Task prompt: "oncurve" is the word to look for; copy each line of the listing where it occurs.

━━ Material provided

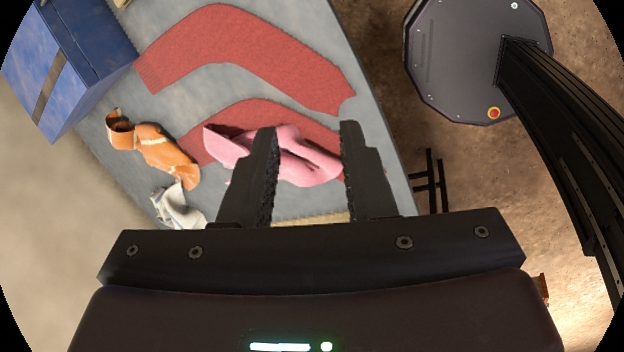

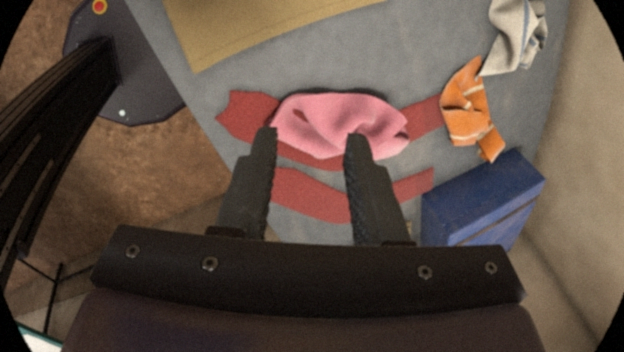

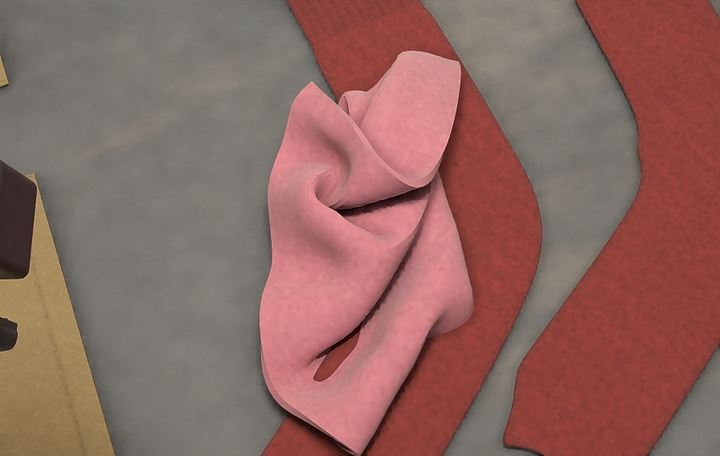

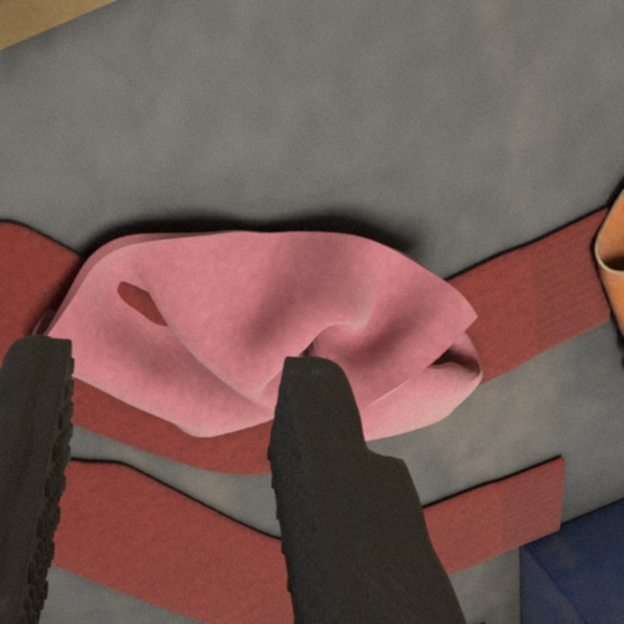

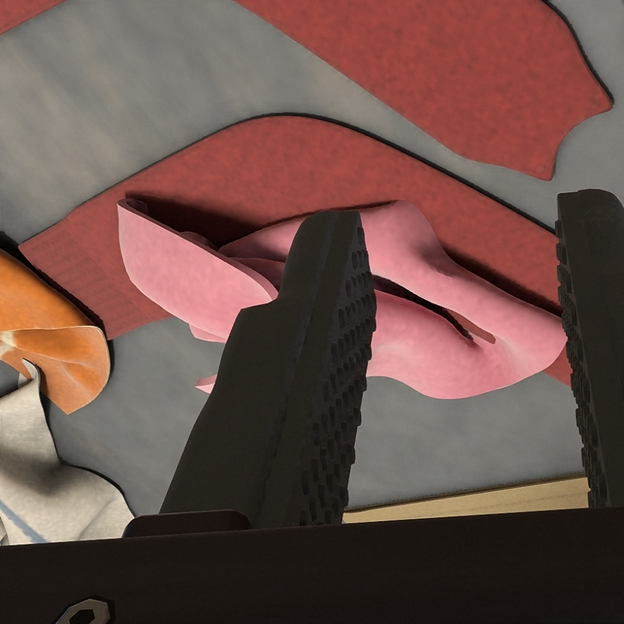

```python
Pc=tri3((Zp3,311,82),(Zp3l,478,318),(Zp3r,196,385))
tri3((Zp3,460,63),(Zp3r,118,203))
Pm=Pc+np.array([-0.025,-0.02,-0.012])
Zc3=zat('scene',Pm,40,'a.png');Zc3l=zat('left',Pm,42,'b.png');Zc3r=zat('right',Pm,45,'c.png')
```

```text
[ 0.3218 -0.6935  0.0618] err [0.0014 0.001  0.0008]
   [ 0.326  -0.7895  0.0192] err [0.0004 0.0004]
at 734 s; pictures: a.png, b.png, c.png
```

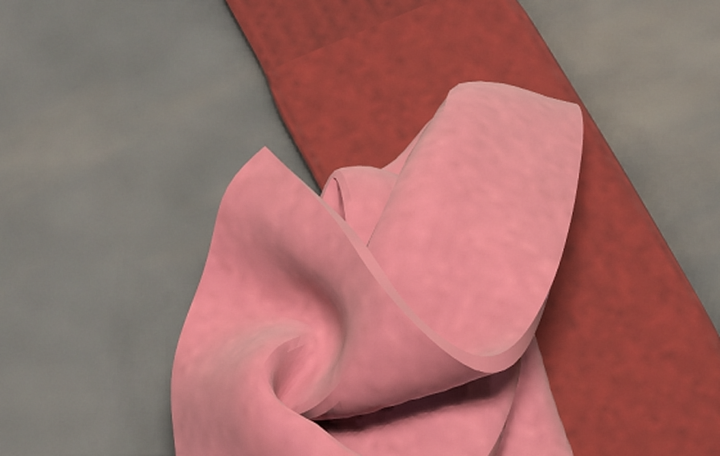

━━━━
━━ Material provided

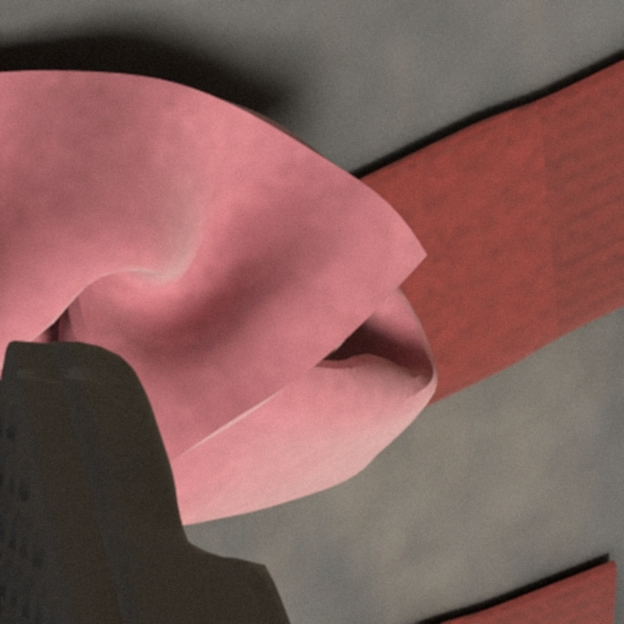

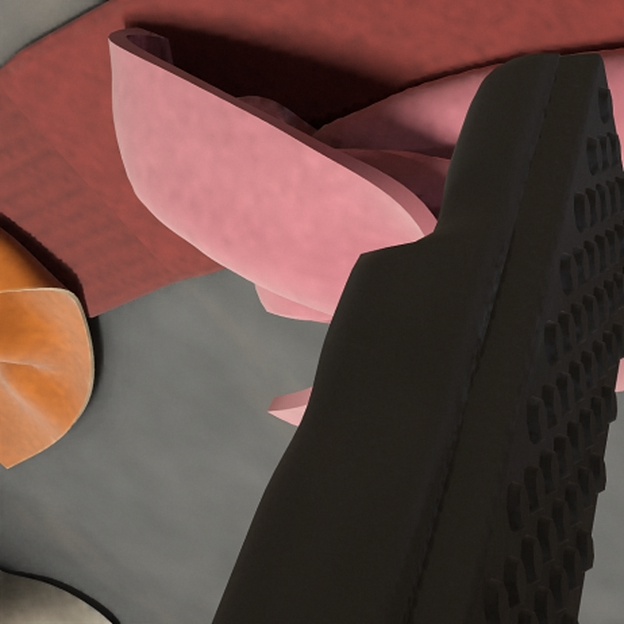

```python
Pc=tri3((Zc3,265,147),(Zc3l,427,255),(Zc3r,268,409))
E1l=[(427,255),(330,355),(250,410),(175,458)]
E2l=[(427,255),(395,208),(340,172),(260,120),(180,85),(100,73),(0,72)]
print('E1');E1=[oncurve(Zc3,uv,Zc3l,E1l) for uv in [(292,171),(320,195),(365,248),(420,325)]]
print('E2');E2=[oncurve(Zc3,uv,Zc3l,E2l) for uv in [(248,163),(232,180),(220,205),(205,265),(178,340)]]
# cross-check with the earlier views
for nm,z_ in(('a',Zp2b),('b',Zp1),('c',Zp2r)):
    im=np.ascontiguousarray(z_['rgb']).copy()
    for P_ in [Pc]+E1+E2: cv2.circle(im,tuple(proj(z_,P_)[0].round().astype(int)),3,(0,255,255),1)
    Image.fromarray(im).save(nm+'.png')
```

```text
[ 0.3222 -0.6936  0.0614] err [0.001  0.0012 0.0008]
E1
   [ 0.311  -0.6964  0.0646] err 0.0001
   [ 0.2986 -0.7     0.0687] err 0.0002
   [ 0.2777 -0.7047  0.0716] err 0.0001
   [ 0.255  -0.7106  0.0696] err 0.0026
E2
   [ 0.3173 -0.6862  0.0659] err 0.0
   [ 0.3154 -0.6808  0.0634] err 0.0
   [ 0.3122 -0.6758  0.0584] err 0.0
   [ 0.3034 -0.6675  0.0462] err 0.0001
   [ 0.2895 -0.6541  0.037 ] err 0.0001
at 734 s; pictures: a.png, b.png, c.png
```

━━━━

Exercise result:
print('E1');E1=[oncurve(Zc3,uv,Zc3l,E1l) for uv in [(292,171),(320,195),(365,248),(420,325)]]
print('E2');E2=[oncurve(Zc3,uv,Zc3l,E2l) for uv in [(248,163),(232,180),(220,205),(205,265),(178,340)]]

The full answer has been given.